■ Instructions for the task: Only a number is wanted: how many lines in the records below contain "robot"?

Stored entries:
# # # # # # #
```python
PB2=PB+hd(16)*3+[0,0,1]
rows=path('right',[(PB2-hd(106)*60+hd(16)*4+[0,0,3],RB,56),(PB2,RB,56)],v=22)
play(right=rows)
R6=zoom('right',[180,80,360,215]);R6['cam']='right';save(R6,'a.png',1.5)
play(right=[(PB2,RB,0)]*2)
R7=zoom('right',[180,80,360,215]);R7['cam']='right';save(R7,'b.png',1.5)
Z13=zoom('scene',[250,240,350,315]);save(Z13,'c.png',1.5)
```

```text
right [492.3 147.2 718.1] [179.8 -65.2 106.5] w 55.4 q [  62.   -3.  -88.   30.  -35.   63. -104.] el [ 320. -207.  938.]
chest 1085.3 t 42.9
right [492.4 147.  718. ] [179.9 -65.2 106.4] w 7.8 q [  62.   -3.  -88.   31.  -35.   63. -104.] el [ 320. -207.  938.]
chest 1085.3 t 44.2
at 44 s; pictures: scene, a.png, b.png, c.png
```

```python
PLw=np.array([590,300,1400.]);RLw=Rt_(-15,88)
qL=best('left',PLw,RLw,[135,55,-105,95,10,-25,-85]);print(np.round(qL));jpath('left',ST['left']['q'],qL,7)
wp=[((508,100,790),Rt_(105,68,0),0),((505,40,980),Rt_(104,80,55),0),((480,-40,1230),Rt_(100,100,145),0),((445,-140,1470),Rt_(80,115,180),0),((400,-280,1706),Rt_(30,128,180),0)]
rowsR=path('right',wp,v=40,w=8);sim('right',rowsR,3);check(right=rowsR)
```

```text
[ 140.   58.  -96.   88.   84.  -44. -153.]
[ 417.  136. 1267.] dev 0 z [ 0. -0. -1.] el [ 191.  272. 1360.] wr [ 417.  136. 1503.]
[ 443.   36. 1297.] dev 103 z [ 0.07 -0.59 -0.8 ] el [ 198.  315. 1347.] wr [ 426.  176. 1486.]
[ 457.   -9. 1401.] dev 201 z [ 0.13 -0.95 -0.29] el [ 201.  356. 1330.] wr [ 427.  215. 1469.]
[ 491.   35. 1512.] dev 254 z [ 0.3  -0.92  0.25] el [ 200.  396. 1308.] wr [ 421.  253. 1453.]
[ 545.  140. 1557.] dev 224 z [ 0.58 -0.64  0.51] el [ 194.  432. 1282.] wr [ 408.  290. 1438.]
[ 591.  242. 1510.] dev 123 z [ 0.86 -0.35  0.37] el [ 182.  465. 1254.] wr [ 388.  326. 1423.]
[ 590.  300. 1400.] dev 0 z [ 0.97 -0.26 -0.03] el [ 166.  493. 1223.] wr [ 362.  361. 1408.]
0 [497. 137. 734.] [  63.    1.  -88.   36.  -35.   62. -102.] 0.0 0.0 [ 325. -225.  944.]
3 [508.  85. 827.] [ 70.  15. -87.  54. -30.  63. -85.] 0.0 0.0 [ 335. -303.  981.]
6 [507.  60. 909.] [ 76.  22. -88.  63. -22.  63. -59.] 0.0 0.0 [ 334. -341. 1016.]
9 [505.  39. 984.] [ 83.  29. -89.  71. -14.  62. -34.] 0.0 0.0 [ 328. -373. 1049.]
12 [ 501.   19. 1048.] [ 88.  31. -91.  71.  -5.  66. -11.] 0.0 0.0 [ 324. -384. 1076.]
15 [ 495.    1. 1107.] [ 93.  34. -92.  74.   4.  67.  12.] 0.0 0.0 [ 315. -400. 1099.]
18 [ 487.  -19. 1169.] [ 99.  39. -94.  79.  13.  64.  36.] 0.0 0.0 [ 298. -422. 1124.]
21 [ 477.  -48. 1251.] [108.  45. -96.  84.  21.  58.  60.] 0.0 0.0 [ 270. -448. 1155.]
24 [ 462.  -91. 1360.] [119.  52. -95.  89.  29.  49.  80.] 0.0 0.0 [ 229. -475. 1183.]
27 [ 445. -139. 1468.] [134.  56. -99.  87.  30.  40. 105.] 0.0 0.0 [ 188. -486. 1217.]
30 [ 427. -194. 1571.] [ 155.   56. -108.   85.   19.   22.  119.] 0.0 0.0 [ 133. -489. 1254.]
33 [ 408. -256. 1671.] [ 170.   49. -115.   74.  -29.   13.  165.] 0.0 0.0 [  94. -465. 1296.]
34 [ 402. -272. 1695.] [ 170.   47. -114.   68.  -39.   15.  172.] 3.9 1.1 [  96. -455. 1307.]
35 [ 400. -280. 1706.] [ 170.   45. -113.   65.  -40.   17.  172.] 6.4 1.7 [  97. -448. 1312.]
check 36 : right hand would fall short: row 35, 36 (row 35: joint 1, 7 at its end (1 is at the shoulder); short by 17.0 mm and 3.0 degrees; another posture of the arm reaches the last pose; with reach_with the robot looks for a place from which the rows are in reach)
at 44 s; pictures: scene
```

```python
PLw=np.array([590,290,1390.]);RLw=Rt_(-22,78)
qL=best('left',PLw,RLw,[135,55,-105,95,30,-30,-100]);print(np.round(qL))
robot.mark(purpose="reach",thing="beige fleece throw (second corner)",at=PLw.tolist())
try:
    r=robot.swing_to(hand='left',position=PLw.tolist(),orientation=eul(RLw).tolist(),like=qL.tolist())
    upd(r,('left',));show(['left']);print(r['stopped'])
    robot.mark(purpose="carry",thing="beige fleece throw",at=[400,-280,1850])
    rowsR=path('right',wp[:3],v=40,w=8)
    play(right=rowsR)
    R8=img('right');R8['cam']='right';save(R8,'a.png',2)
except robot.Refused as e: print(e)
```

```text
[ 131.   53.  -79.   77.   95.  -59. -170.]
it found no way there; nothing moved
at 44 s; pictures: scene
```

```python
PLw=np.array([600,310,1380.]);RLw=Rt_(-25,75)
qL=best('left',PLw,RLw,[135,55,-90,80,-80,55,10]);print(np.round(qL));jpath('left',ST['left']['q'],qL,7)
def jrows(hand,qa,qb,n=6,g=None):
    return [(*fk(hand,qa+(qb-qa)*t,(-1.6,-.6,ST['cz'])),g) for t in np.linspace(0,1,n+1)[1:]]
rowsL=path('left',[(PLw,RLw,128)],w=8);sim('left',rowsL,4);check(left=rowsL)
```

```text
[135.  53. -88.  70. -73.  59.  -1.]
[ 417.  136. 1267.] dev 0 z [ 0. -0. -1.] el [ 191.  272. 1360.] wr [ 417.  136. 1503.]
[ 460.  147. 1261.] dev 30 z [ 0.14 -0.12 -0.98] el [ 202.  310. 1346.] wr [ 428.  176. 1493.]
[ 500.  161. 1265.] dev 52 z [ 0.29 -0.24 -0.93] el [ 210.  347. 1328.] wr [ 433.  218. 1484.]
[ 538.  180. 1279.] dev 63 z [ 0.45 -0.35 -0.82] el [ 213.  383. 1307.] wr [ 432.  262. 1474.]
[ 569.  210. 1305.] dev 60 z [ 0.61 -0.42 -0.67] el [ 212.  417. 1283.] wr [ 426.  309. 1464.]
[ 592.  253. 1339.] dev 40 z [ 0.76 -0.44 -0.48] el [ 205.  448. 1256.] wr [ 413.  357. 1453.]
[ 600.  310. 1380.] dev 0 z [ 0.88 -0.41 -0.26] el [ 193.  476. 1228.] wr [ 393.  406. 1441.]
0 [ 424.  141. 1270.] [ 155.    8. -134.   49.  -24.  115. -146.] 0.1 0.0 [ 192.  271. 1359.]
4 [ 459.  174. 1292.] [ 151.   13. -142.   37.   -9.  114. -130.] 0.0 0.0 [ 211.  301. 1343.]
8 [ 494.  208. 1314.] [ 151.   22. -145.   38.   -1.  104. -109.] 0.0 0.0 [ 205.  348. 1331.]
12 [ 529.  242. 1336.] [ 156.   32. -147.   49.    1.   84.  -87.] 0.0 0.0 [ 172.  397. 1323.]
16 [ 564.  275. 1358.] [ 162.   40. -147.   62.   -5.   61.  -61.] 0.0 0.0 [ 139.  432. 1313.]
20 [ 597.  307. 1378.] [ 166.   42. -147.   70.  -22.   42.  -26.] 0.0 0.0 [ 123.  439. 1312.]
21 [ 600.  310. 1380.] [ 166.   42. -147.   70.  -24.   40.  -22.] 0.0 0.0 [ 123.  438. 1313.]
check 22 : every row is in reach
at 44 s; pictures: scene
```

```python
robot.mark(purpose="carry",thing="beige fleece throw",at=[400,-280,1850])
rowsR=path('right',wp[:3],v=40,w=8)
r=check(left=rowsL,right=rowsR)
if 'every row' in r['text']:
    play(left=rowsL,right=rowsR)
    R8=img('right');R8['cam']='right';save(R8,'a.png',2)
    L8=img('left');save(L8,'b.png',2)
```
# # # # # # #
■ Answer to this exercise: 6